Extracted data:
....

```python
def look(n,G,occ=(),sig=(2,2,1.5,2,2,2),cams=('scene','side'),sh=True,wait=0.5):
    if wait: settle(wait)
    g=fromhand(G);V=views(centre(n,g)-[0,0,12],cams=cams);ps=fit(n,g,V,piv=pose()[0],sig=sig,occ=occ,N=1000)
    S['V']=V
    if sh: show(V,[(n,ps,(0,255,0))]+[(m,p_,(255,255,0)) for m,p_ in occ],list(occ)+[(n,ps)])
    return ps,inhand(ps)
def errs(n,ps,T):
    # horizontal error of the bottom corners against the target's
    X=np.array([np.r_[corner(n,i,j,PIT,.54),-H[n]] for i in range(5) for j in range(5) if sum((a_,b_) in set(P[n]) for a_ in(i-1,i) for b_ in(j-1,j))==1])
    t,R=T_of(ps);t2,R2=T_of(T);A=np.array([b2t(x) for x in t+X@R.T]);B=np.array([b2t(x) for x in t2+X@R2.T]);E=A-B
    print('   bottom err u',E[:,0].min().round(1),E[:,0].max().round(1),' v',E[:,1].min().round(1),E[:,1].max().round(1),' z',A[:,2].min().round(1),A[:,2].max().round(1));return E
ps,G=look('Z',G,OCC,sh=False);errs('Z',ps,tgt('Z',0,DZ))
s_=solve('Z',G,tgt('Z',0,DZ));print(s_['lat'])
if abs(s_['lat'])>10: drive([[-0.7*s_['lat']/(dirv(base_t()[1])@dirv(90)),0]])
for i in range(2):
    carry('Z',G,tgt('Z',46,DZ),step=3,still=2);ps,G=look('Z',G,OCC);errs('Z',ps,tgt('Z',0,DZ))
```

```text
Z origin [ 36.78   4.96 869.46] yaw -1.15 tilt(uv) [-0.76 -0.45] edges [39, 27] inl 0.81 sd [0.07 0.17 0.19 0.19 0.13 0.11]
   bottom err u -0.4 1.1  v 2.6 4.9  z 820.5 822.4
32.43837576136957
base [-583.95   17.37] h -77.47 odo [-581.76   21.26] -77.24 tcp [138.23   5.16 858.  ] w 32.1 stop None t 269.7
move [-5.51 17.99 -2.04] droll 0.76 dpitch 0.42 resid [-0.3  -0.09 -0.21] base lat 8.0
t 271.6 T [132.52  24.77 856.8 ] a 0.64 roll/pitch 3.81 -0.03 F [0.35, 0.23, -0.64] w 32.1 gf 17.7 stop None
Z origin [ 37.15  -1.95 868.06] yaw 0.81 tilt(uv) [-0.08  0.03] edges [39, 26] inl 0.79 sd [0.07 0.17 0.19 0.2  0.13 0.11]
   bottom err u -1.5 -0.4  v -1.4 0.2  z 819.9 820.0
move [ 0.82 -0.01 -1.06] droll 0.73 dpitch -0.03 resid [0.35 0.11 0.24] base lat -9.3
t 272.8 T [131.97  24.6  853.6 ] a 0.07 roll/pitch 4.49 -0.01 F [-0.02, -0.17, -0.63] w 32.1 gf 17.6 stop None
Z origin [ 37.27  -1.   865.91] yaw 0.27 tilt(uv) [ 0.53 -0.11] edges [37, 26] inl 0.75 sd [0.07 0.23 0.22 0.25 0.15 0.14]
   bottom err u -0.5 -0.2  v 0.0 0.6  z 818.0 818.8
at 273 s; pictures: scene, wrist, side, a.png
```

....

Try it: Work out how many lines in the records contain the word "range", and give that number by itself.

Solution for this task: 2